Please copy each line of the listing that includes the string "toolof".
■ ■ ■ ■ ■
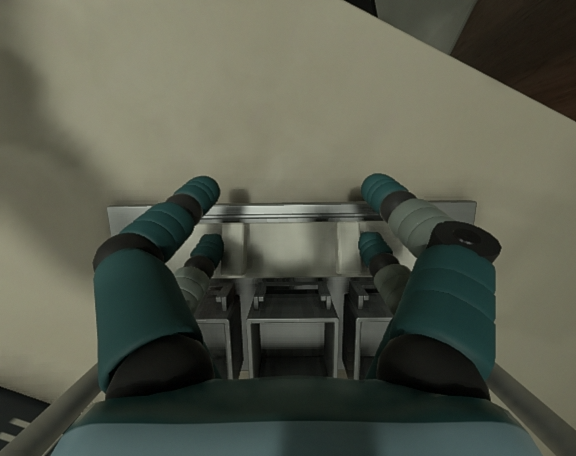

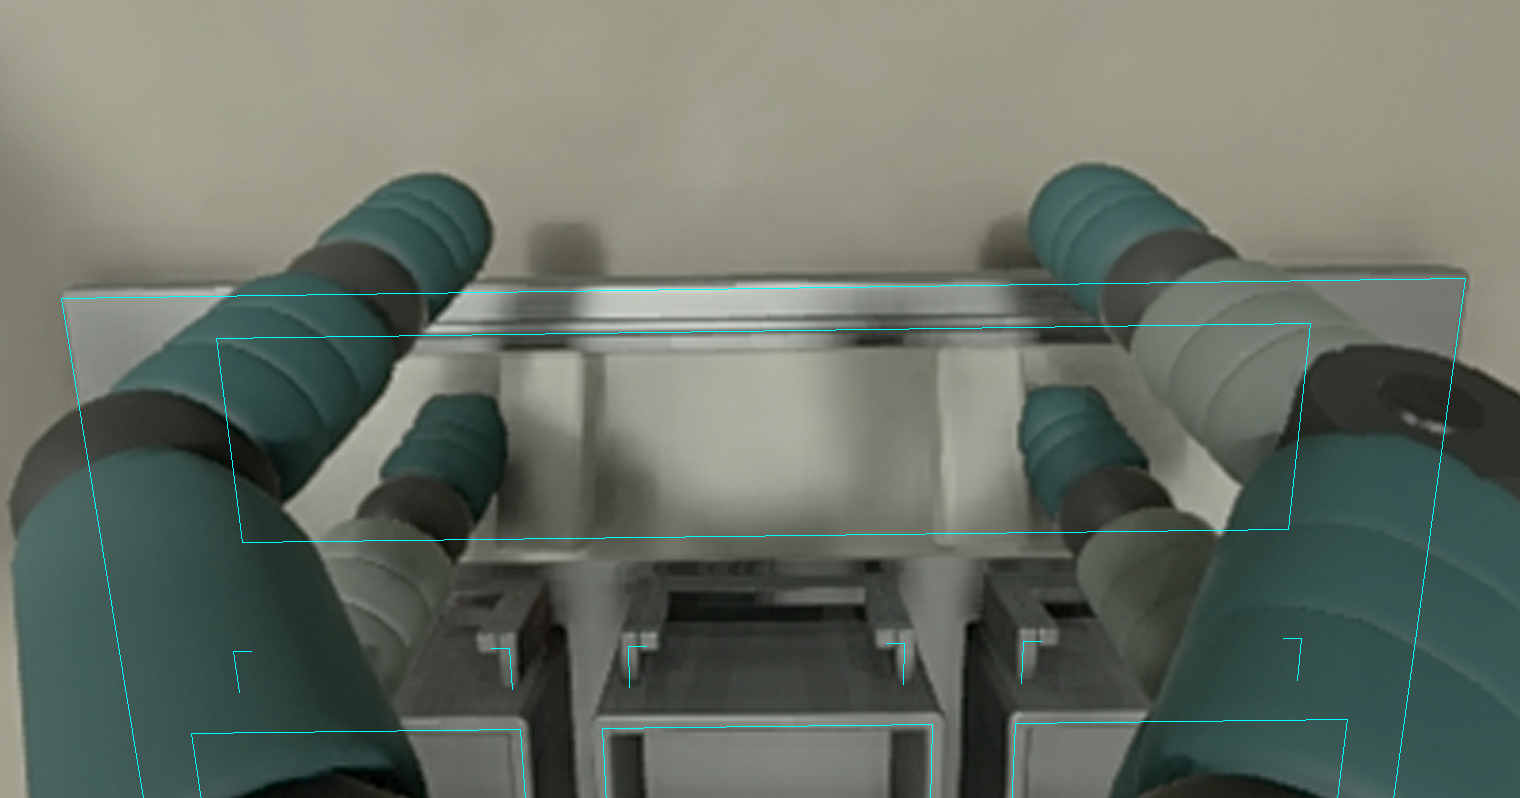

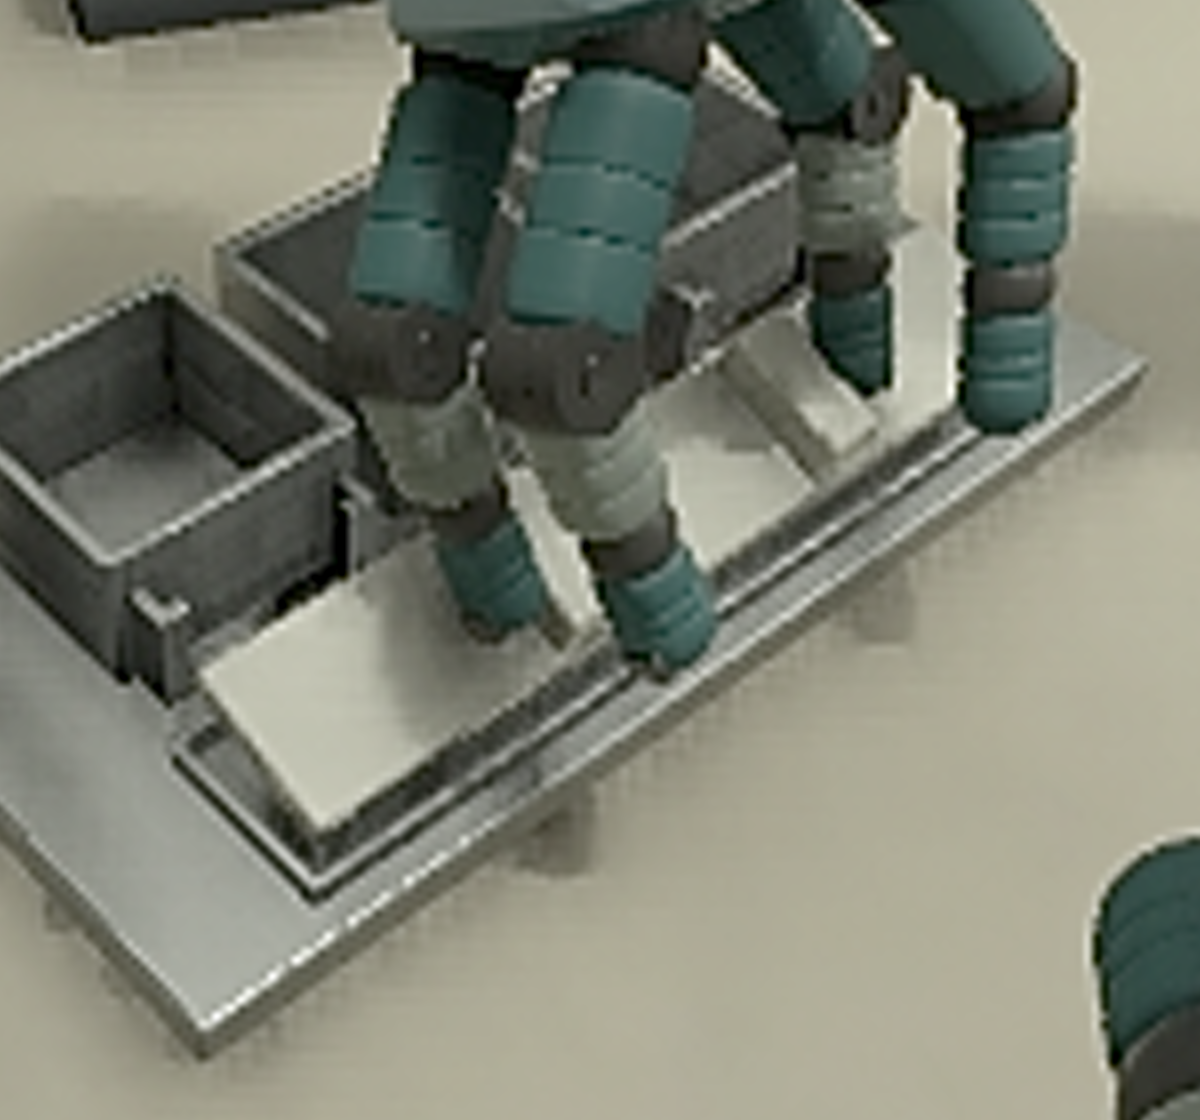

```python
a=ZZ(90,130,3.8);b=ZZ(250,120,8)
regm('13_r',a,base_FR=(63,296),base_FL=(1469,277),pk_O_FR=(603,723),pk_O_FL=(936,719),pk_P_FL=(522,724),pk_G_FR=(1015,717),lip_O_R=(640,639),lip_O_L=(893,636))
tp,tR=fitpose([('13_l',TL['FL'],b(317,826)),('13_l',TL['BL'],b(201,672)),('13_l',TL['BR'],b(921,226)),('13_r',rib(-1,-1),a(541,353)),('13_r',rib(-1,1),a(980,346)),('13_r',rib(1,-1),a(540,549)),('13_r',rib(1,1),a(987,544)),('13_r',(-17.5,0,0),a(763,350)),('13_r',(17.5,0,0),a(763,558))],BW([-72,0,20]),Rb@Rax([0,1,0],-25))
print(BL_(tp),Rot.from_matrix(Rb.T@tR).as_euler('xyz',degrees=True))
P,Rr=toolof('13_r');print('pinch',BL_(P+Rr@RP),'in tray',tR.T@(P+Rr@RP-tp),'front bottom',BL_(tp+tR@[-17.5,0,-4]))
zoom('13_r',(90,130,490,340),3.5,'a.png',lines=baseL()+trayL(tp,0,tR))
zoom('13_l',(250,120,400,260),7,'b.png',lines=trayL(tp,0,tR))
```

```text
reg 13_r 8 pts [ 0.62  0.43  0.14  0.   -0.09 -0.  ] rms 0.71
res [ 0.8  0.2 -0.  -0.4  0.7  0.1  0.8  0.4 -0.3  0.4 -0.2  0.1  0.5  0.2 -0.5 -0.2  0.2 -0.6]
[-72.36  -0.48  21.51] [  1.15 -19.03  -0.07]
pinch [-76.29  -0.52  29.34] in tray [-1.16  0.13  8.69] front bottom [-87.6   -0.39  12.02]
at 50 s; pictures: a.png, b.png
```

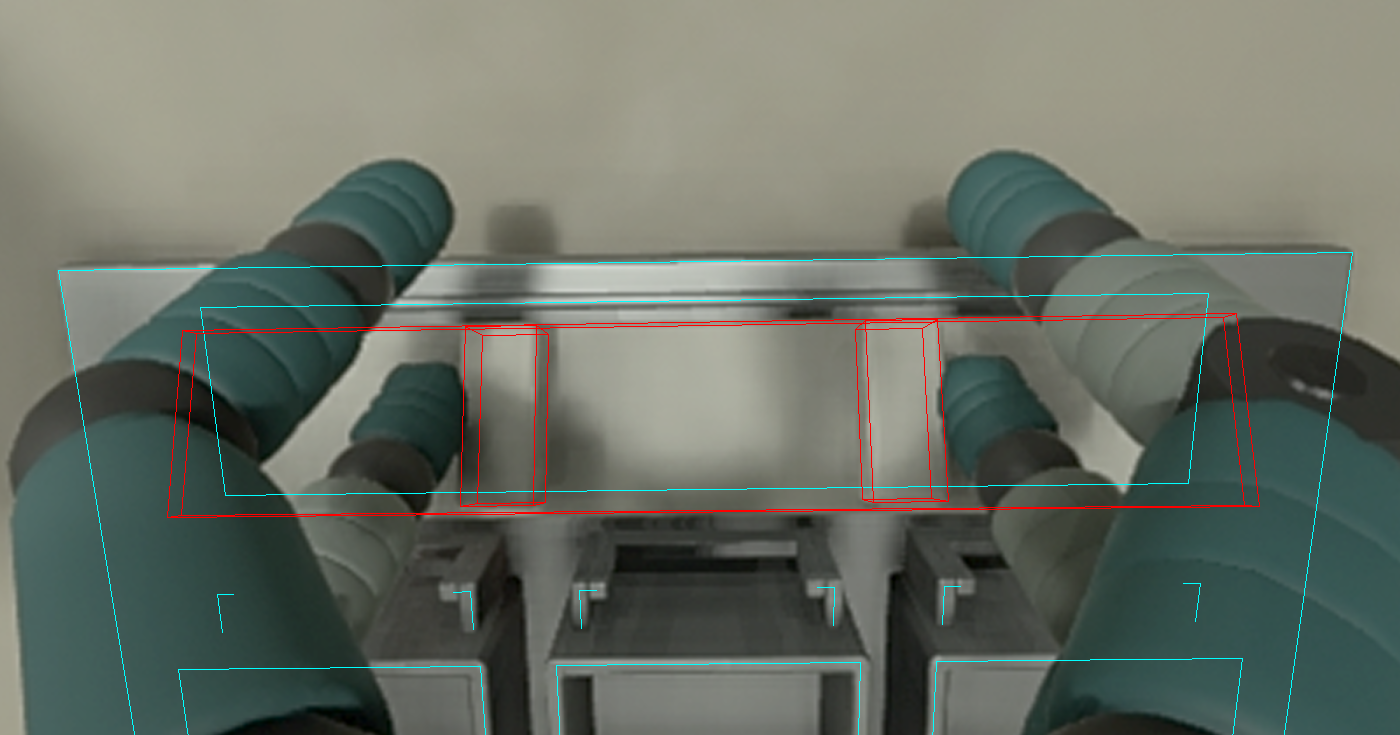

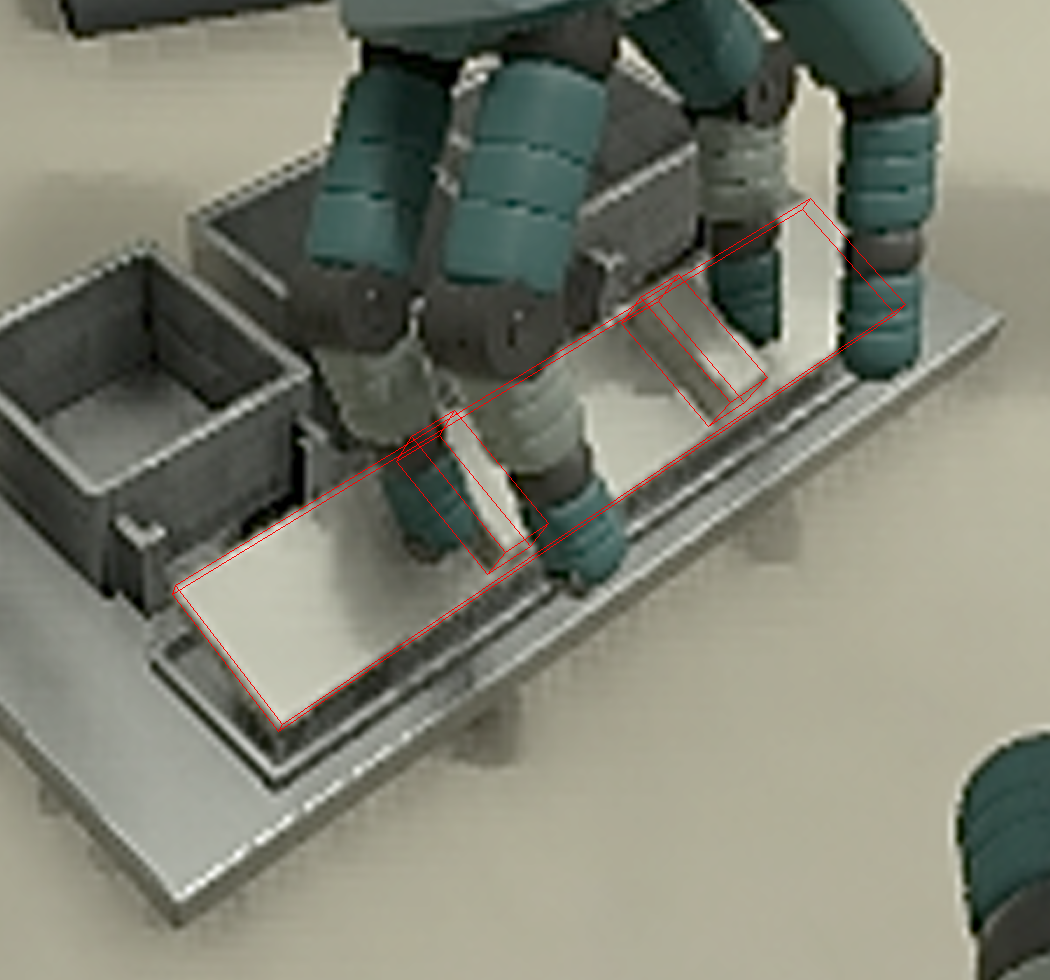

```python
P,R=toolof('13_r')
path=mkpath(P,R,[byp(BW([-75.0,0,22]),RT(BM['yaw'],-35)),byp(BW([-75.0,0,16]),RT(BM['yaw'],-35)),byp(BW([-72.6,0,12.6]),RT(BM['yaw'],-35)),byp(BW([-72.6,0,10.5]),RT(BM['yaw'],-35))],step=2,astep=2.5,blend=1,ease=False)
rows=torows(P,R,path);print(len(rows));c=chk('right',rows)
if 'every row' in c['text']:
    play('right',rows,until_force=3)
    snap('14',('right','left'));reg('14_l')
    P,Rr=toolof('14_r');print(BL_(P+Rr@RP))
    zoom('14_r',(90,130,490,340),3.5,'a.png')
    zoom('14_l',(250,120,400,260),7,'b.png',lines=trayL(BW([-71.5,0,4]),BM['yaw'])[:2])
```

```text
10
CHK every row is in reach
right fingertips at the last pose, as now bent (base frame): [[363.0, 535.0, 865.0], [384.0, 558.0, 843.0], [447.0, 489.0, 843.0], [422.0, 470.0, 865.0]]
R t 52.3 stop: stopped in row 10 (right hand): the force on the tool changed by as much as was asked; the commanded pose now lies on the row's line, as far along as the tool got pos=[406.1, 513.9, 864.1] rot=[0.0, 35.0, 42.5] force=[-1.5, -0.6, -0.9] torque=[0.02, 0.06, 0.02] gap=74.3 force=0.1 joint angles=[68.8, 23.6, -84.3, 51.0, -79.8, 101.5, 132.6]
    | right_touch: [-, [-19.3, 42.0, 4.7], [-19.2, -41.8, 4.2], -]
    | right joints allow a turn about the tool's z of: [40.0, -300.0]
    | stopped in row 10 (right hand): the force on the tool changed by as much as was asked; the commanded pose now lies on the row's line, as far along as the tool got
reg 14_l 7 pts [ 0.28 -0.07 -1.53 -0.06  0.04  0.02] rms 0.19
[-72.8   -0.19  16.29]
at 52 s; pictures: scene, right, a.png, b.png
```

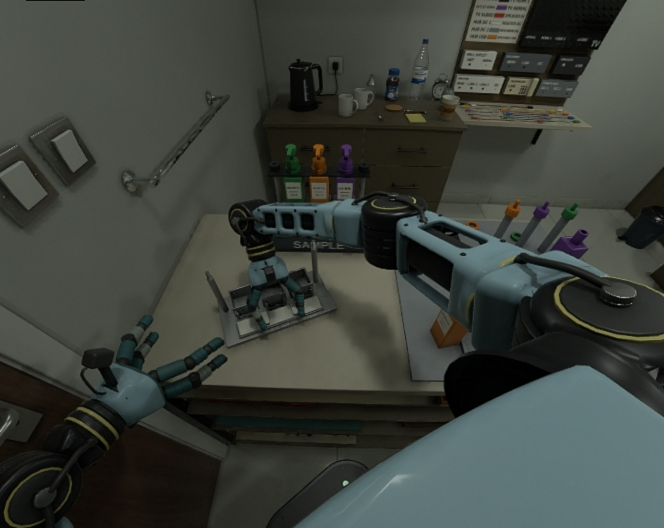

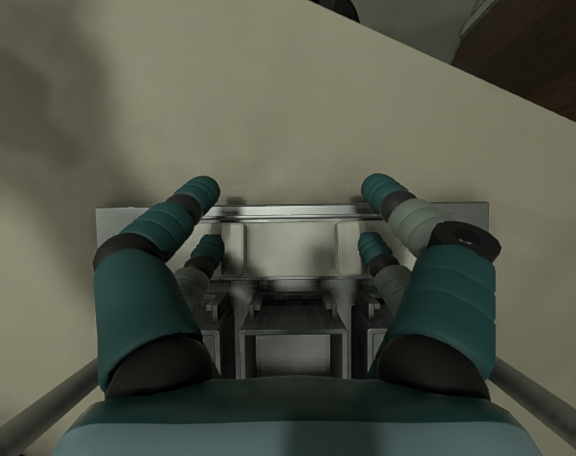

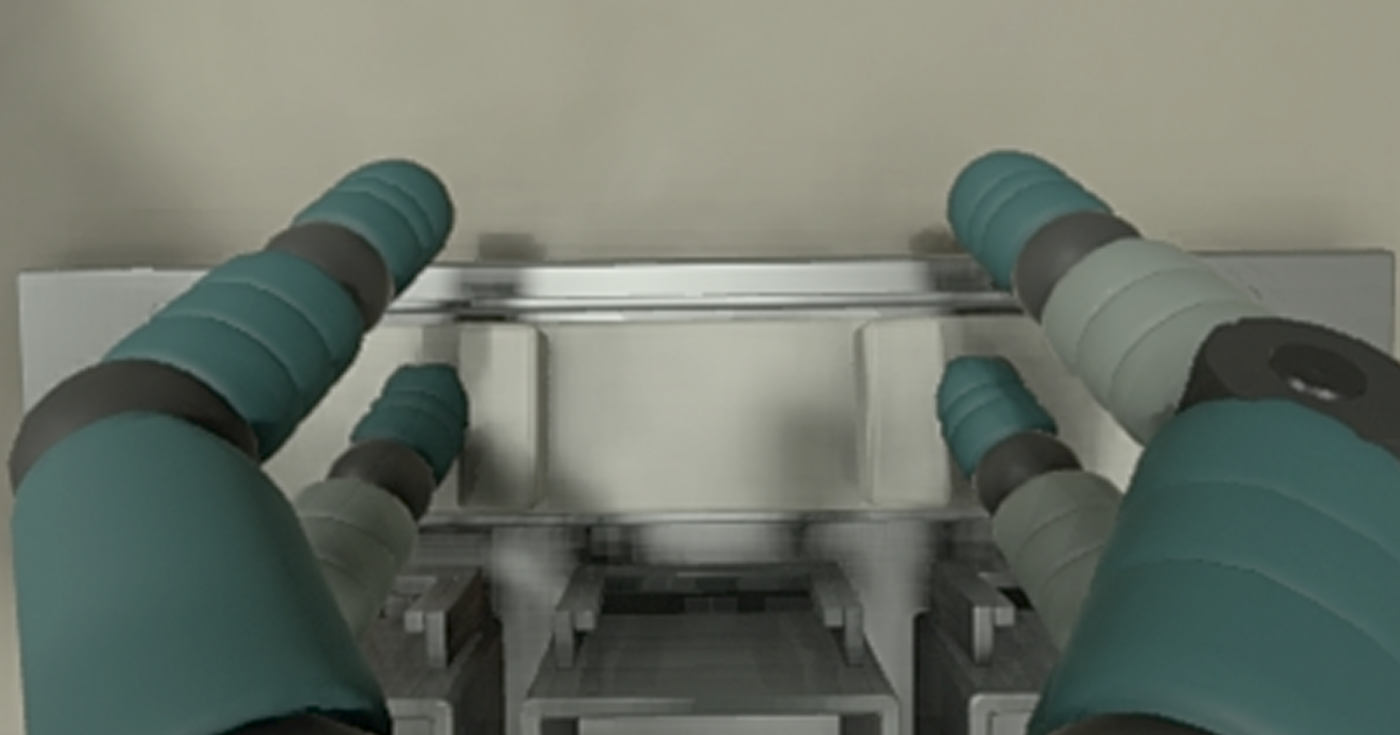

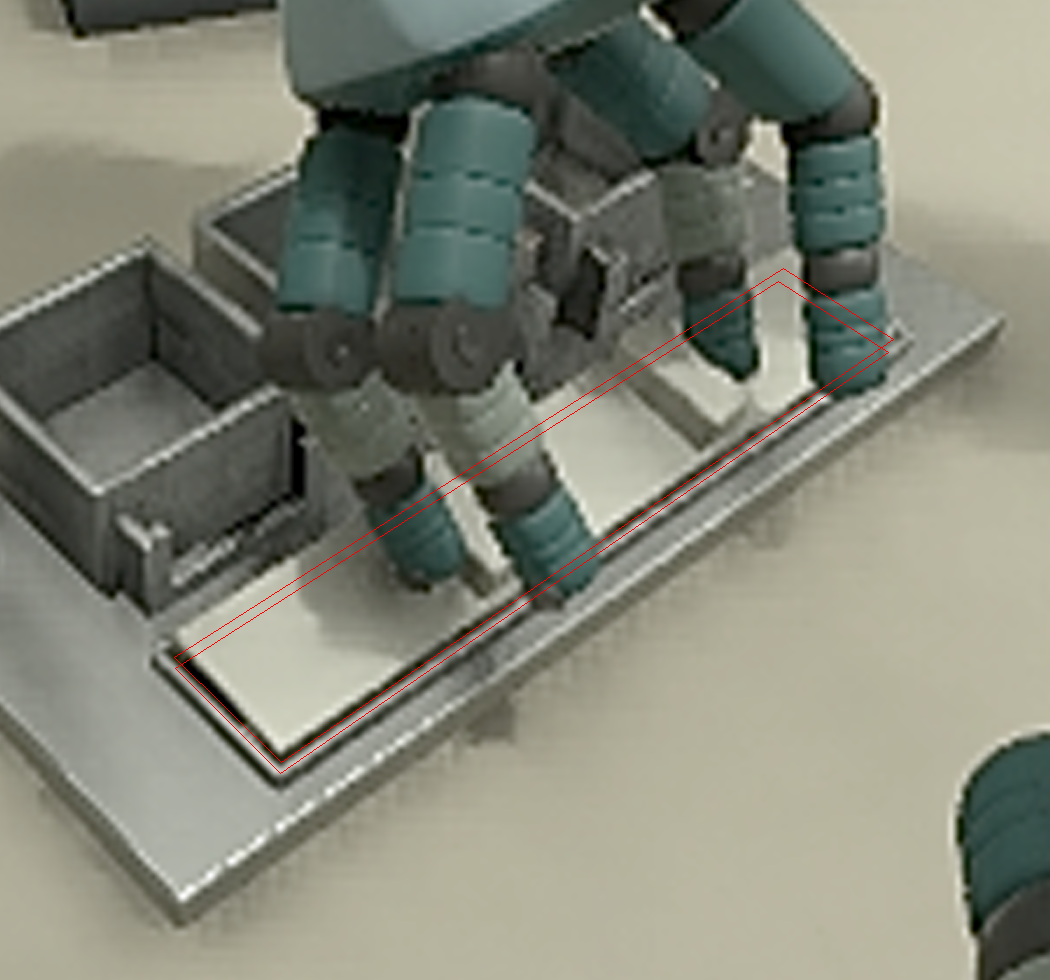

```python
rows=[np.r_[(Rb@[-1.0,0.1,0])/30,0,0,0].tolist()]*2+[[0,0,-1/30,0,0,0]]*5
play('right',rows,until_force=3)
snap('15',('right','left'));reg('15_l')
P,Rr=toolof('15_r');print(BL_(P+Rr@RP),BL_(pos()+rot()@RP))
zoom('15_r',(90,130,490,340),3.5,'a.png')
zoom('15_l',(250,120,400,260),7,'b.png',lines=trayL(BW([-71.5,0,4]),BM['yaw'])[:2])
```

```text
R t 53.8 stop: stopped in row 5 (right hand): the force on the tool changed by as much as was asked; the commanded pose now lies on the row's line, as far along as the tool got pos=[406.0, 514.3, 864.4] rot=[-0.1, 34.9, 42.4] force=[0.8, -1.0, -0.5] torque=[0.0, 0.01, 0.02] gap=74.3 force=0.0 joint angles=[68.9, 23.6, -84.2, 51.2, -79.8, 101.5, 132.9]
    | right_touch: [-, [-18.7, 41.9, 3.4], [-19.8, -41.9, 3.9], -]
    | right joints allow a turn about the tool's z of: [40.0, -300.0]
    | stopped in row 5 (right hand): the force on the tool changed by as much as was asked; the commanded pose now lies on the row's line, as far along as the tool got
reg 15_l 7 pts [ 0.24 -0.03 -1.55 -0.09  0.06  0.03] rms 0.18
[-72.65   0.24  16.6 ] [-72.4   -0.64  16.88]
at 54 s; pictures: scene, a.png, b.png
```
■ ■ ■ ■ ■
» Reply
P,Rr=toolof('13_r');print('pinch',BL_(P+Rr@RP),'in tray',tR.T@(P+Rr@RP-tp),'front bottom',BL_(tp+tR@[-17.5,0,-4]))
P,R=toolof('13_r')
    P,Rr=toolof('14_r');print(BL_(P+Rr@RP))
P,Rr=toolof('15_r');print(BL_(P+Rr@RP),BL_(pos()+rot()@RP))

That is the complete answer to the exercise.